Dr. Öğretim Üyesi Barış Önen Ünsalver, “Stoklama felaketleştirme ve aşırı önlem alma stratejilerinin sonucudur ve sonuçta
gerçekten ihtiyacı olanların ürünlere ulaşmasını engelleyeceği için topluma zarar vericidir” dedi.
Üsküdar Üniversitesi’nden yapılan açıklamada, yeni tip koronavirüs (Kovid-19) salgınıyla artış gösteren stokçuluğa ilişkin görüşlerine yer verilen Üsküdar Üniversitesi NP Feneryolu Tıp Merkezi Psikiyatri Uzmanı ve Dr. Öğretim Üyesi Barış Önen Ünsalver, stoklama eğiliminin kıtlığa karşı bir korunma amacı taşıdığını ifade etti.

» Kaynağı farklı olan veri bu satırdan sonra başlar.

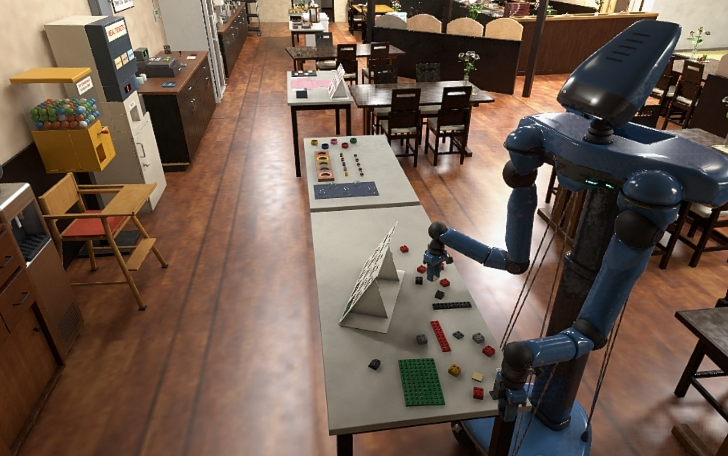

Her şeyin belirsiz ve hızlı ilerlediği koronavirüs gündeminde insanların bir kısmının, “kıtlık yaşanacak ve hiçbir şey yürümeyecek” algısında olduğunu aktaran Ünsalver, şunları kaydetti, “Bu sürecin nasıl ilerleyeceğini bilmiyoruz, ama tüm kaynakların yok olması ya da insanların açlıktan ölmesi gibi felâketler yaşanmayacağını öngörebiliriz. Temel gıda malzemelerinde bir eksiklik olmayacaktır. Lüks tüketim mallarına ithalat engelleri sebebiyle ulaşılamayabilir. İçinde bulunduğumuz durum hiçbir şekilde stokçuluğu gerektirmiyor. Stoklama felâketleştirme ve aşırı tedsir alma stratejilerinin sonucudur ve sonuçta gerçekten ihtiyacı olanların ürünlere ulaşmasını engelleyeceği için topluma zarar vericidir.”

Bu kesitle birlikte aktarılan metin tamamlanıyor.